Saluer en chemin, c’est saluer au hasard de la route, sans l’avoir recherché ni désiré. Ainsi, celui qui ne prêche pas le salut à ses auditeurs par amour de l’éternelle patrie, mais par ambition des récompenses, est comme celui qui salue en chemin, puisqu’il ne désire le salut de ses auditeurs qu’au hasard [de leur rencontre], et non par un zèle véritable. [02]
6. Le texte poursuit : « En quelque maison que vous entriez, dites d’abord : Paix à cette maison ! Et s’il s’y trouve un enfant de paix, votre paix reposera sur lui ; sinon, elle vous reviendra. » La paix offerte de la bouche du prédicateur repose sur la maison si un enfant de paix s’y trouve ; sinon, elle revient au prédicateur ; en effet, ou bien il se trouvera quelqu’un de prédestiné à la vie, et il suivra la parole divine entendue, ou bien, si personne n’a voulu l’écouter, le prédicateur trouvera quelque profit : sa paix lui reviendra, puisqu’il recevra du Seigneur la récompense de son travail et de sa peine.
7. Remarquez-le : celui qui a interdit de porter une bourse ou un sac admet qu’on puisse demander le vivre et le manger en retour de sa prédication. Le texte ajoute en effet : « Demeurez dans la même maison, mangeant et buvant de ce qu’il y a chez eux ; car l’ouvrier mérite son salaire. » Si notre paix y est reçue, il est juste que nous demeurions dans la même maison, mangeant et buvant de ce qu’il y a chez eux, pour que nous recevions notre salaire terrestre de ceux à qui nous offrons les récompenses de la patrie céleste. C’est pourquoi Paul, qui tenait pourtant ce salaire terrestre pour bien peu de chose, a dit : « Si nous avons semé parmi vous les biens spirituels, est-ce une si grosse affaire que nous moissonnions de vos biens matériels ? » (1 Co 9, 11)
Remarquons ce que le texte ajoute : « L’ouvrier mérite son salaire. » C’est que la nourriture qui nous sustente est déjà elle-même une partie du salaire de notre ouvrage, en sorte que le salaire que nous commençons à percevoir ici-bas pour le travail de notre prédication trouve là-haut son achèvement dans la vision de la Vérité. Il faut considérer en ceci que deux salaires nous sont dus pour une seule œuvre, l’un en chemin, l’autre dans la patrie ; l’un qui nous soutient dans notre travail, l’autre qui nous récompense à la résurrection. Le salaire que nous recevons à présent doit donc avoir pour effet de nous inciter à tendre avec plus de vigueur vers le salaire futur. Aussi le vrai prédicateur ne doit-il pas prêcher en vue de recevoir dès maintenant son salaire, mais recevoir ce salaire pour pouvoir continuer à prêcher.
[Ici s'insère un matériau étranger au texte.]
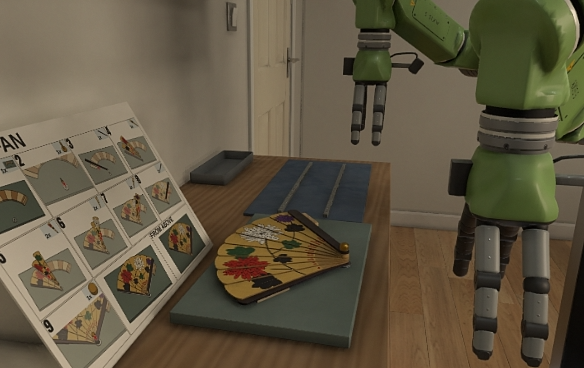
Car ceux qui prêchent dans le but de recevoir en salaire ici-bas louanges ou cadeaux, se privent sans aucun doute du salaire éternel. Mais ceux qui ne désirent voir leurs paroles plaire aux hommes que pour leur faire aimer le Seigneur, et non eux-mêmes, ou bien qui, dans leur prédication, ne reçoivent de rétribution terrestre que pour éviter le dénuement qui les contraindrait à cesser de prêcher, ceux-là, assurément, ne trouveront aucun empêchement à jouir de la récompense de la patrie pour avoir perçu leur subsistance en chemin.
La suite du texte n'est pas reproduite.